Background: T-cell infiltration of submucosa, release of proinflammatory cytokines leading to epithelial activation, and contributions to inflammation are observed in chronic rhinosinusitis (CRS).
Objectives: Molecular mechanisms and kinetics of T-cell interaction with sinus epithelium leading to activation followed by subsequent apoptosis of epithelial cells were the focus of the current study.
Methods: Primary human sinus epithelial cells and T cells generated from sinus tissues of healthy individuals and patients with CRS with or without allergy and sinus tissue biopsies were characterized in terms of activation (surface marker expression, cytokine production via real-time PCR, confocal microscopy, ELISA) and apoptosis (annexin V/7-amino-actinomycin D staining, terminal deoxynucleotidyl transferase-mediated dUTP nick end labeling assay, receptor expression by flow cytometry, confocal microscopy) of epithelial cells.
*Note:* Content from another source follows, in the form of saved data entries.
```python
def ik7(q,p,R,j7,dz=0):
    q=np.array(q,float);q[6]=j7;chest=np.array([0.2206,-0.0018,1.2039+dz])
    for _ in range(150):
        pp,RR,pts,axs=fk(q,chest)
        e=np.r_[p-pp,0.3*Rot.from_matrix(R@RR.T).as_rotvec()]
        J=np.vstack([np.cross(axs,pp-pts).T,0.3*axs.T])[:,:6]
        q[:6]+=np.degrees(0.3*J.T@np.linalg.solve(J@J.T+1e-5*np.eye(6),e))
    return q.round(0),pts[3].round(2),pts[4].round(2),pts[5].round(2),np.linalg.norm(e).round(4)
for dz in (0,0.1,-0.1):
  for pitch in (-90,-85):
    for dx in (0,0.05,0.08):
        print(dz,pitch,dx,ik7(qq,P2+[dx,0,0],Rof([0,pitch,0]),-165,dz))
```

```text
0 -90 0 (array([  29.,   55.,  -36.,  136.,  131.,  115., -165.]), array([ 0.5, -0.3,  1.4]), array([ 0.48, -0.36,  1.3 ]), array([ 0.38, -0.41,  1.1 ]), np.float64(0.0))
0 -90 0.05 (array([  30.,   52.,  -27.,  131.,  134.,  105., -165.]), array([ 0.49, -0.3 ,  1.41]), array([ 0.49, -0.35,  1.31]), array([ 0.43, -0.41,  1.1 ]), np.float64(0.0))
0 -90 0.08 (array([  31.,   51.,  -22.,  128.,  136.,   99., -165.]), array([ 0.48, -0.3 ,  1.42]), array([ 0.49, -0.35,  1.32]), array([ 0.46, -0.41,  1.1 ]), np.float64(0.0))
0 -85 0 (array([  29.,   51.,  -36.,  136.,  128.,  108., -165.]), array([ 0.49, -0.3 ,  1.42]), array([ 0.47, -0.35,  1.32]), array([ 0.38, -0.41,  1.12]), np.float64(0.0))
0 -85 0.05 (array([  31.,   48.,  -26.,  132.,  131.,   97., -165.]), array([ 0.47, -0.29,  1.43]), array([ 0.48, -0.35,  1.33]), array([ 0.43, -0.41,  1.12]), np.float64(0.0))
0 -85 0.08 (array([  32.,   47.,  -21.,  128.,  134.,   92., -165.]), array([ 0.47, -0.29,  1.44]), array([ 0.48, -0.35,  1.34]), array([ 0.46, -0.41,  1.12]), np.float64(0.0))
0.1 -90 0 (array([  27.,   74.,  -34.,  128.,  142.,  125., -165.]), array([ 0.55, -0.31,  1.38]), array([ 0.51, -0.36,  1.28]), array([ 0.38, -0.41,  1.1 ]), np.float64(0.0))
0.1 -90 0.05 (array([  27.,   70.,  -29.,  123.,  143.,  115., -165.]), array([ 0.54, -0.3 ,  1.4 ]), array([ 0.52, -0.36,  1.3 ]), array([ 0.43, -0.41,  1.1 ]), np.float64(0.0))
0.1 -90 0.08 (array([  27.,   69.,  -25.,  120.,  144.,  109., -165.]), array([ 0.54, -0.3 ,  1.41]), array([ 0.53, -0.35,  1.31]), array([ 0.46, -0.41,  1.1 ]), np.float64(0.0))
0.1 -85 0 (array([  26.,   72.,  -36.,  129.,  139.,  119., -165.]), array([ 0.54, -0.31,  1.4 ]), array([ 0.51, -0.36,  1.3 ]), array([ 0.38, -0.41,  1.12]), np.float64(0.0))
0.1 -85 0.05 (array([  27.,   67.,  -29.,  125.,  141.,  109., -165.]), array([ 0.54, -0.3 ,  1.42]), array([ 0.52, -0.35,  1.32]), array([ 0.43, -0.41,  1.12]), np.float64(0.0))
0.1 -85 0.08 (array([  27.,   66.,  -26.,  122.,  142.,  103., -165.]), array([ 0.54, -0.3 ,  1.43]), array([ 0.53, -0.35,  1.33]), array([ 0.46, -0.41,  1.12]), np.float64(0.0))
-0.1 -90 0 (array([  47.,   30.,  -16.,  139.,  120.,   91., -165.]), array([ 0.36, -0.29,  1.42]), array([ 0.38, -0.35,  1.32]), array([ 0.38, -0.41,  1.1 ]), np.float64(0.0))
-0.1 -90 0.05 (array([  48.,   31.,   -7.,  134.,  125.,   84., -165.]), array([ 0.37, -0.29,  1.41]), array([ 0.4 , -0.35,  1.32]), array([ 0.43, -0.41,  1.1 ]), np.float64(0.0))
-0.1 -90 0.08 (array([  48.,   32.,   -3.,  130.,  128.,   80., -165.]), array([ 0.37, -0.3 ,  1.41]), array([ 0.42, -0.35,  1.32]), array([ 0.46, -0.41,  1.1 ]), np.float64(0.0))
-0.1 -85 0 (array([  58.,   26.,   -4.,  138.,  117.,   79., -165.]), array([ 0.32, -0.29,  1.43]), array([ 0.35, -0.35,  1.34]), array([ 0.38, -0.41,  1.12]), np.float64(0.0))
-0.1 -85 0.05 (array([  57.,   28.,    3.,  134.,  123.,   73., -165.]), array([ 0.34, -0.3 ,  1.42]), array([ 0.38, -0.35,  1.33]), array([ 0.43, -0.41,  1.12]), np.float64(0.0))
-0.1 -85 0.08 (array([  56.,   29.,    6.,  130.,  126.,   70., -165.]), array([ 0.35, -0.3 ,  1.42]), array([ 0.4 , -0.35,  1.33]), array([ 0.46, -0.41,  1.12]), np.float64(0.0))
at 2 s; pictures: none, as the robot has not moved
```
Results: Primary human sinus epithelial cells isolated from patients with CRS were at an activated state with upregulated expression of HLA-DR, IFN-gamma-inducible protein 10, monokine induced by IFN-gamma, and TNF-related apoptosis-inducing ligand (TRAIL) compared with healthy individuals. The expressions of these chemokines, HLA-DR, TRAIL, and TNF receptor 2 were significantly induced by IFN-gamma, whereas TRAIL receptor 4 was downregulated. Epithelial cells started to undergo apoptosis 48 hours after IFN-gamma stimulation when the transcription of proinflammatory cytokines and chemokines decreased to initial levels. The essential factors for sinus epithelial apoptosis were T(H)1 cells and IFN-gamma. Epithelial apoptosis was enhanced by Fas-Fas-ligand and TRAIL-TRAIL receptor 2 interactions. Remarkable apoptosis of epithelial cells and shedding was observed in CRS in situ.
Conclusion: Epithelial cell interaction with activated T cells is a biphasic phenomenon in CRS. Initially activated T cells lead to activation and induction of proinflammatory functions of epithelial cells, and thereafter their apoptotic death, resulting in no more contribution to inflammation, takes place.